Carrie Mae Weems That is so, so, powerful to to here, you know, and we, you know. I just, I think that what I really tried to do, through this work is to provide a space. A space of habitation, a space of consideration, the space of-of beauty. And humor. And peace and comfort. Of asking very, very, very difficult questions in a way that, don't sound so difficult. That actually sound very warm. I think I think the tone is everything. You know, tone is- you can say anything you want in the world. And it can be heard, I think often if we say it and we use the right tone. And, and so how something is made esthetically, I spend an enormous amount of time thinking about what something looks like. Something sounds like, you know, you know, how do I open it — how do I open space? How do I open space for me? For, for for all of that, that I'm feeling and know that I can bring an audience with me because they're feeling exactly the same thing, that they need exactly the same thing that I need, right? So I'm making the work first and foremost for me. And then it becomes the, the, the, the, the gift, if you will, the, the sharing, that I can offer to my audience, offering it in a way that allows them to step into the work and to see themselves reflected back without it necessarily being representational, right. And it's not simply made for women and it's not simply made for Black people. It's made for people who are interested in having the conversation. 

Ellen McGirt Mmm. 

Carrie Mae Weems People that are interested in being challenged. Who are- who were seeking. Who are curious or asking questions. You know, so that it has a great deal of compassion and charity loaded and located I think, in work. And that, I think, is the thing that allows people to negotiate these very difficult subjects, and very difficult terrain. It's embodied in it. And so these ideas about design, what you are designing what you're putting in the world, building and shaping it, constructing for the world to, to, to inhabit along with you is the house, you know, that's the roof. You know, it's the it's the it's the container. And it's the protection. You know, it allows you to stand in the conditions and not be ruined. Yeah, to stand in the conditions and not be ruined. And that is that is indeed the challenge of the work. Because looking at, you know, hundreds and hundreds and hundreds of murders. And still be able to get up in the morning and walk out of your house and love your family and say hello to the world, is a challenge. That's not easy to do. You know, when we're working on these kinds of projects in my studio, sometimes we have to leave the studio early, right. If you're, you know, trying to aestheticize, you know, the murder of, you know, Laquan McDonald being shot on the streets of Chicago. Well, you know, we're trying to edit this, you know, trying to create a rhythm right to that so that we can have, like, you know, so we can carry our audience. Well, this is complicated material, you know, painful, horrible material that, you know, that you witnessed, that we witnessed and that we then, you know, bring forth into the into the world. So, it is, it is, a challenge by all means at all measure. But the thing that is resounding is, is that of hope. You know, you only do it because you are hoping that something can be better. You're hoping that something can be better, that you're hoping that if I do this, if I make this action, that maybe I can change the outcome of that, what a glorious day, right. that's the thing that keeps you going. That's the thing that that that says, I can do this work, I can cry, I can, I can, I can, I can be angry, I can be upset. But at the end of the day, I know that I am doing this work because something has to change. So thank you very much. 

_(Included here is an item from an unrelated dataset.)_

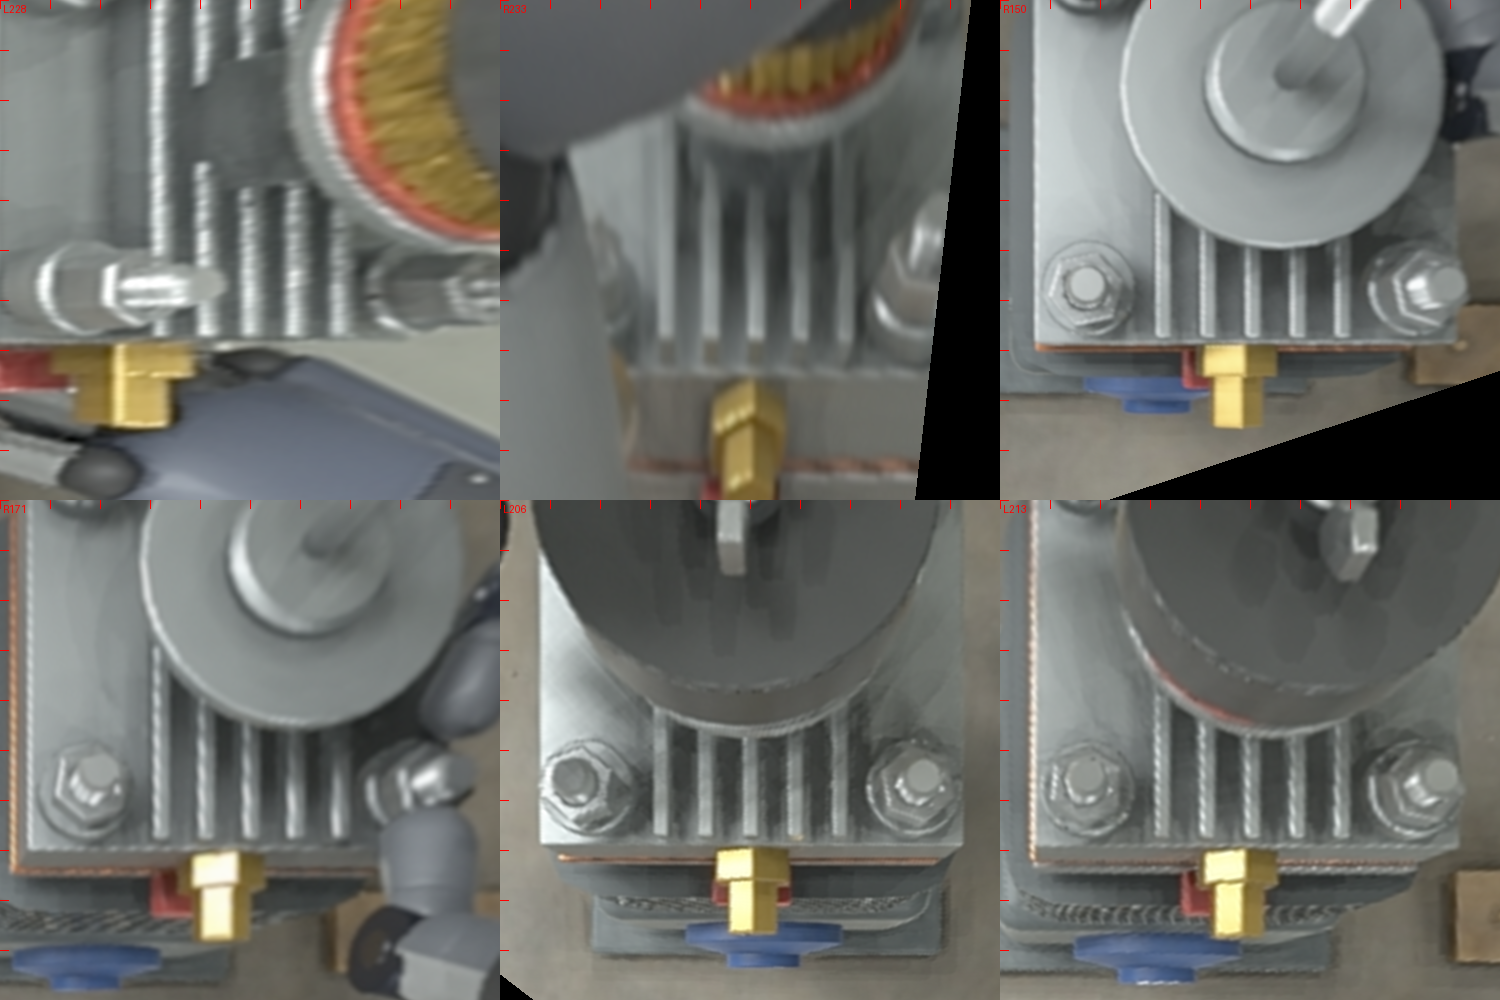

Ellen McGirt Thank you. Thank you so very much. 

Jessica Helfand Truly, for all the time and and the thoughtfulness and your compassion about all things great and small. It's really, an honor. 

Carrie Mae Weems Peace and love. 

Ellen McGirt Peace and love to you, my friend Jessica. 

Jessica Helfand Peace and love back to you, Ellen. 

Ellen McGirt That was a conversation. 

Jessica Helfand One of the incredible things about talking to people, for a long time, like we did this was a long conversation. Was where we started, wasn't where we ended, right. She's she's, you know, and I'm so particularly taken with the fact that the dimensions of her practice let her just slide seemingly effortlessly from— she calls herself a visual artist, but make no mistake, this is a dynamic, historically accurate, culturally relevant, you know, just, I think, multifaceted way of of meeting the world. 

Ellen McGirt Oh my God. Absolutely. And I think it- because she is so effortless, because she it feels so seamless. It masks the extraordinary amount of work that she does to prepare and the extraordinary amount of work that she has done over that time, through the barriers, through the difficulties, while being rejected, while having to constantly sell and market the themes of what you're doing, which are uncomfortable for the audience anyway, to turn herself into the kind of artist that is working at the level that she is, she she really is incredible. 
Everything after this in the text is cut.